Randomized Clinical Trial of Activated Protein C for the Treatment of Acute Lung Injury

Abstract

Rationale: Microvascular injury, inflammation, and coagulation play critical roles in the pathogenesis of acute lung injury (ALI). Plasma protein C levels are decreased in patients with acute lung injury and are associated with higher mortality and fewer ventilator-free days.

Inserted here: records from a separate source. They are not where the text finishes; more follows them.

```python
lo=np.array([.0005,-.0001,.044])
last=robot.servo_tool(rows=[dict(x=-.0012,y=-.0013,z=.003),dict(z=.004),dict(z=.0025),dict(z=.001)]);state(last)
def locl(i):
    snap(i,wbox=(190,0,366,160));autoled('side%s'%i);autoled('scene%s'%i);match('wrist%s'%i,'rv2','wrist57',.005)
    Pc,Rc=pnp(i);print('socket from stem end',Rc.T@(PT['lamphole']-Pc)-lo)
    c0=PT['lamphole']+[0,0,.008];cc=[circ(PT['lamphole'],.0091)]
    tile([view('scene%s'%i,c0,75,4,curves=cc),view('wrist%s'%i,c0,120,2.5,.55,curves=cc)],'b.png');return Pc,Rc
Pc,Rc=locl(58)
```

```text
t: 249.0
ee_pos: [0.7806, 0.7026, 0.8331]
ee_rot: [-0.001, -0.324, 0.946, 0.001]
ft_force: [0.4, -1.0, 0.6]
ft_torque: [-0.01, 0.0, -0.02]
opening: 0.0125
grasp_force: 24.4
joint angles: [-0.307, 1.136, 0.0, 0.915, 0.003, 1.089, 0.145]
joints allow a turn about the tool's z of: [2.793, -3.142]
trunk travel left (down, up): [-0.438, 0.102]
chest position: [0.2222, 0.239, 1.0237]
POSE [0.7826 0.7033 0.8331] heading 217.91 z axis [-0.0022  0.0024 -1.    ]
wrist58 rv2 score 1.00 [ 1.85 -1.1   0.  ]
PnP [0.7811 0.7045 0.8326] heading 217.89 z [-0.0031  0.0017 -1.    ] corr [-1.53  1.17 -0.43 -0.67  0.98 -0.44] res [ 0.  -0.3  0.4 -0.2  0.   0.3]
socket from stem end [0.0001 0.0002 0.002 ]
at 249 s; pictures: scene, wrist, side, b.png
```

Objectives: To test the efficacy of activated protein C (APC) as a therapy for patients with ALI. Methods: Eligible subjects were critically ill patients who met the American/European consensus criteria for ALI. Patients with severe sepsis and an APACHE II score of 25 or more were excluded. Participants were randomized to receive APC (24 μg/kg/h for 96 h) or placebo in a double-blind fashion within 72 hours of the onset of ALI. The primary endpoint was ventilator-free days. Measurements and Main Results: APC increased plasma protein C levels (P = 0.002) and decreased pulmonary dead space fraction (P = 0.02). However, there was no statistically significant difference between patients receiving placebo (n = 38) or APC (n = 37) in the number of ventilator-free days (median [25–75% interquartile range]: 19 [0–24] vs. 19 [14–22], respectively; P = 0.78) or in 60-day mortality (5/38 vs. 5/37 patients, respectively; P = 1.0). There were no differences in the number of bleeding events between the two groups. Conclusions: APC did not improve outcomes from ALI. The results of this trial do not support a large clinical trial of APC for ALI in the absence of severe sepsis and high disease severity. Clinical trial registered with www.clinicaltrials.gov (NCT 00112164).